RUU KUHAP juga memberikan ruang terhadap penerapan prinsip restorative justice yang lebih luas dan sistematis. Dalam satu bab khusus, mekanisme keadilan restoratif diatur secara detail agar penyelesaian perkara tidak hanya berorientasi pada penghukuman, tetapi juga pemulihan kerugian korban dan perbaikan hubungan sosial. Restorative justice yang diatur dalam KUHAP baru mencakup seluruh tahap pemeriksaan, mulai dari penyidikan hingga persidangan. Hal ini diharapkan akan menumbuhkan paradigma baru dalam penegakan hukum, di mana pemulihan menjadi prioritas utama dibanding sekadar menjatuhkan hukuman.

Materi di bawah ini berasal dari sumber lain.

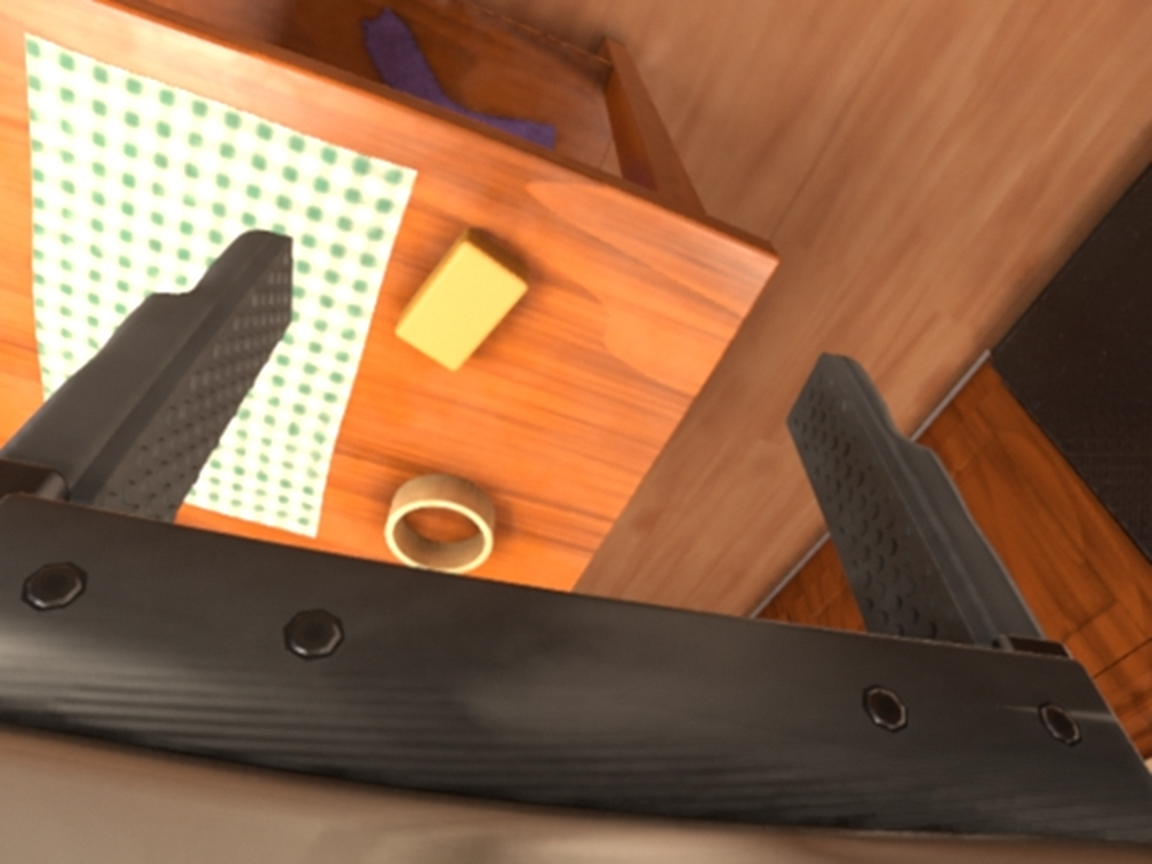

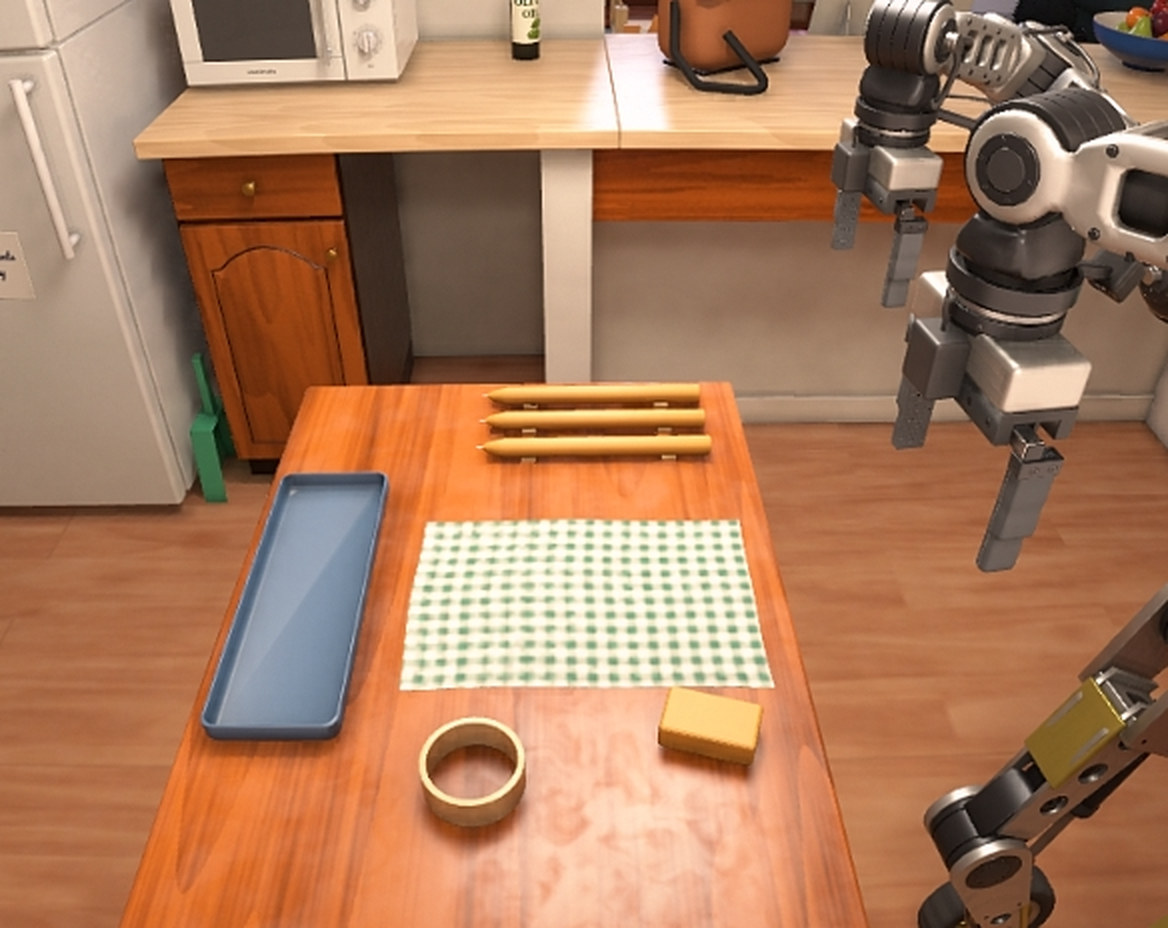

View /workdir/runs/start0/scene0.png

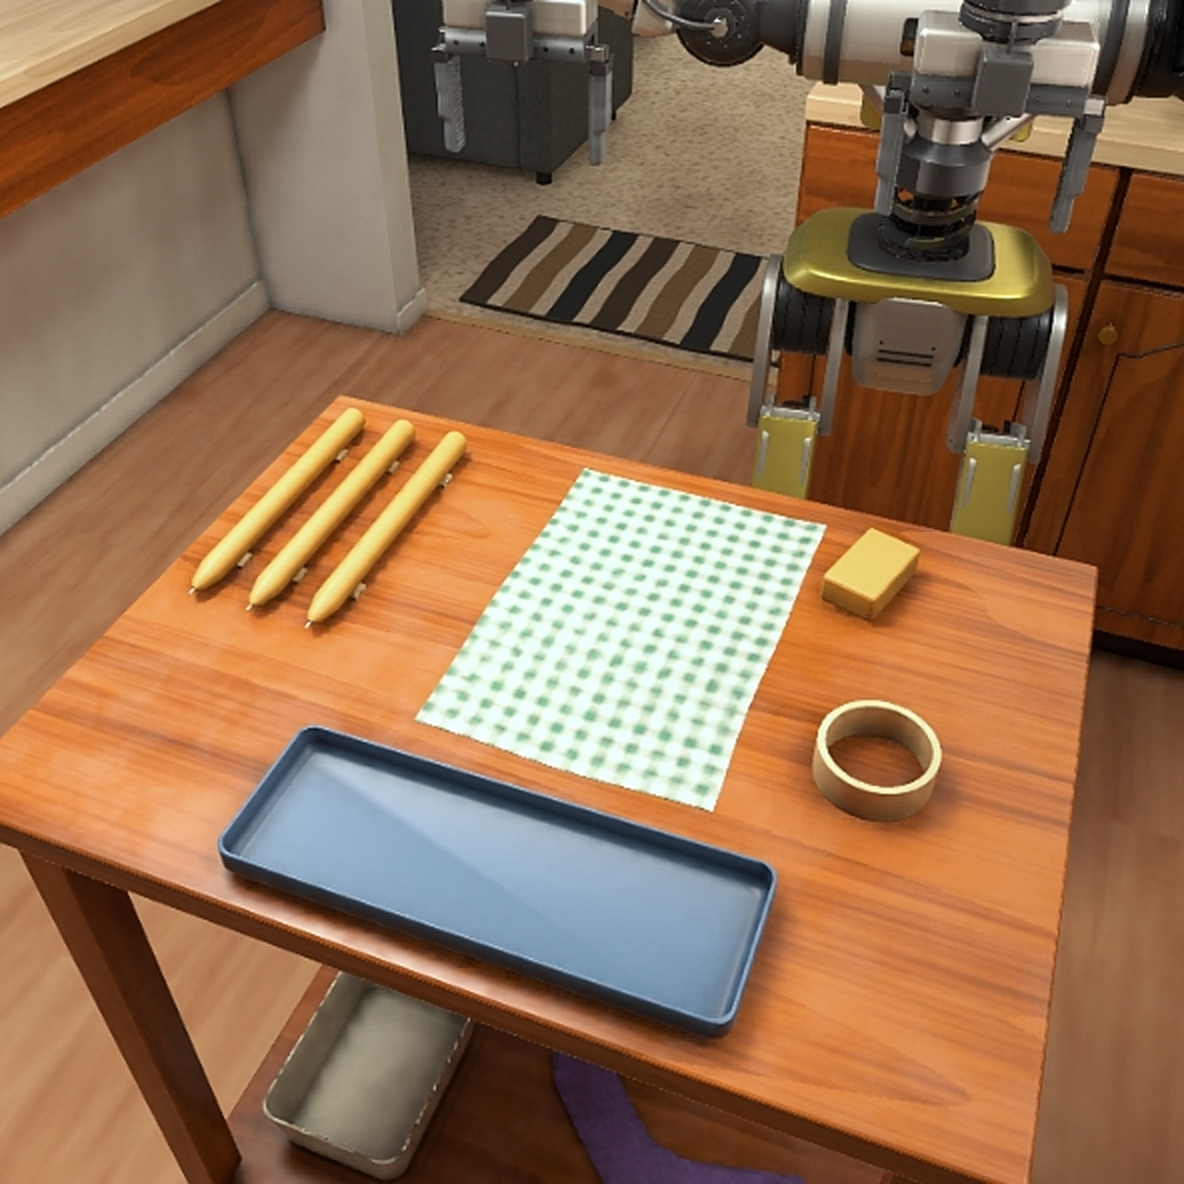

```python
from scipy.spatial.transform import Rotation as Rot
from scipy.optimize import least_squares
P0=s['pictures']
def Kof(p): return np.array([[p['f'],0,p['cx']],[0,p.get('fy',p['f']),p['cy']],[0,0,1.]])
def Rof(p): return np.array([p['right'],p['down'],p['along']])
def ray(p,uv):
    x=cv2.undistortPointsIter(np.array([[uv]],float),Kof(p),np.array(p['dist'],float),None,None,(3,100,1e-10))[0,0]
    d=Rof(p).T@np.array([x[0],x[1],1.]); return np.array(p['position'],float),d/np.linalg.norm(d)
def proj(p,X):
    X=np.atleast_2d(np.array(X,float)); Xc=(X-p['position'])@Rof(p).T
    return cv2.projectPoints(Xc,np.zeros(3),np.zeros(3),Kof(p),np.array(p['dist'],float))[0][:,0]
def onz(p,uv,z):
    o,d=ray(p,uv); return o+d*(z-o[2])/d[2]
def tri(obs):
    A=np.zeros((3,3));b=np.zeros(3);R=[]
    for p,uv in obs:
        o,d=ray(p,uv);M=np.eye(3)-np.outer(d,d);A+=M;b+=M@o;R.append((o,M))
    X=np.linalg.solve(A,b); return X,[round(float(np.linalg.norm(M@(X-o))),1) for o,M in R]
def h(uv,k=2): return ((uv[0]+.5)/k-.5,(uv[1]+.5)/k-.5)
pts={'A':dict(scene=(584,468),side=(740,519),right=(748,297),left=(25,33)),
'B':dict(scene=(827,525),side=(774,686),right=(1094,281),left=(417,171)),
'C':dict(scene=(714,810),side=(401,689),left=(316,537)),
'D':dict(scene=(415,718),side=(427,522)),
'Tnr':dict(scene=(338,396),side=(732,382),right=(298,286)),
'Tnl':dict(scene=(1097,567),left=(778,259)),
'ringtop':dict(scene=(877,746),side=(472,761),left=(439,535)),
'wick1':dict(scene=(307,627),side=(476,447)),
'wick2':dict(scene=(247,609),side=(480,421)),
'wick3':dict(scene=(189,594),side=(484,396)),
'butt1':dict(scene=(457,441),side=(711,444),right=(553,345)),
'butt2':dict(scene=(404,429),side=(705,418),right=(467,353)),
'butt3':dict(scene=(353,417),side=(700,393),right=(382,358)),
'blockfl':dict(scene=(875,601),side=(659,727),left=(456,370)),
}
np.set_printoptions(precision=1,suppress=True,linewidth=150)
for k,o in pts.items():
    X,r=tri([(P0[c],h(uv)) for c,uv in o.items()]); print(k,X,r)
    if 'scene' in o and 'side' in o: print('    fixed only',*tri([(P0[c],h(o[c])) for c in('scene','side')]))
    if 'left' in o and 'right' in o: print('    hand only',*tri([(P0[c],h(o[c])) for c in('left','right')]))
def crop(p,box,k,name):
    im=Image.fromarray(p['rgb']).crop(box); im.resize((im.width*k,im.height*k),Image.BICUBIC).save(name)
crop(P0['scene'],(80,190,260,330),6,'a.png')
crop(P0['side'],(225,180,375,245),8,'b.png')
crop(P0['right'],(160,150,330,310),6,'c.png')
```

Komisi III DPR menegaskan bahwa pembaruan KUHAP tidak mengubah secara mendasar kewenangan aparat penegak hukum. Diferensiasi fungsional tetap dipertahankan, seperti pemisahan antara fungsi penyidikan oleh kepolisian dan penuntutan oleh kejaksaan. Hal ini sesuai dengan Putusan Mahkamah Konstitusi yang menekankan pentingnya pencegahan konsentrasi kekuasaan dalam satu lembaga. KUHAP baru justru memperkuat integrasi antar-subsistem peradilan pidana dalam kerangka sistem peradilan pidana terpadu atau integrated criminal justice system.
Sementara itu, Pakar hukum sekaligus Guru Besar Universitas Airlangga (Unair) Prof. Dr. Sadjijono, S.H., M.Hum. menyatakan bahwa KUHAP harus terbit sebelum Kitab Undang-Undang Hukum Pidana (KUHP) baru berlaku pada 1 Januari 2026. Menurutnya, keberadaan KUHAP menjadi vital untuk diterbitkan terlebih dahulu karena perlu adanya peraturan pelaksana terhadap implementasi KUHP itu sendiri.
RUU KUHAP sejatinya adalah fondasi baru yang menentukan wajah penegakan hukum Indonesia ke depan. Dengan menjunjung tinggi prinsip keadilan, transparansi, dan perlindungan hak asasi manusia, KUHAP baru dapat menjadi tonggak penting dalam mewujudkan negara hukum yang demokratis dan beradab. Optimalisasi penerapan hukum melalui KUHAP yang terarah dan partisipatif adalah jalan menuju keadilan yang tidak hanya dirasakan oleh negara, tetapi juga oleh rakyat secara menyeluruh. Kini, tantangan terbesar adalah menjaga semangat reformasi hukum ini agar tidak terhenti di tengah jalan dan mampu menjawab harapan masyarakat luas.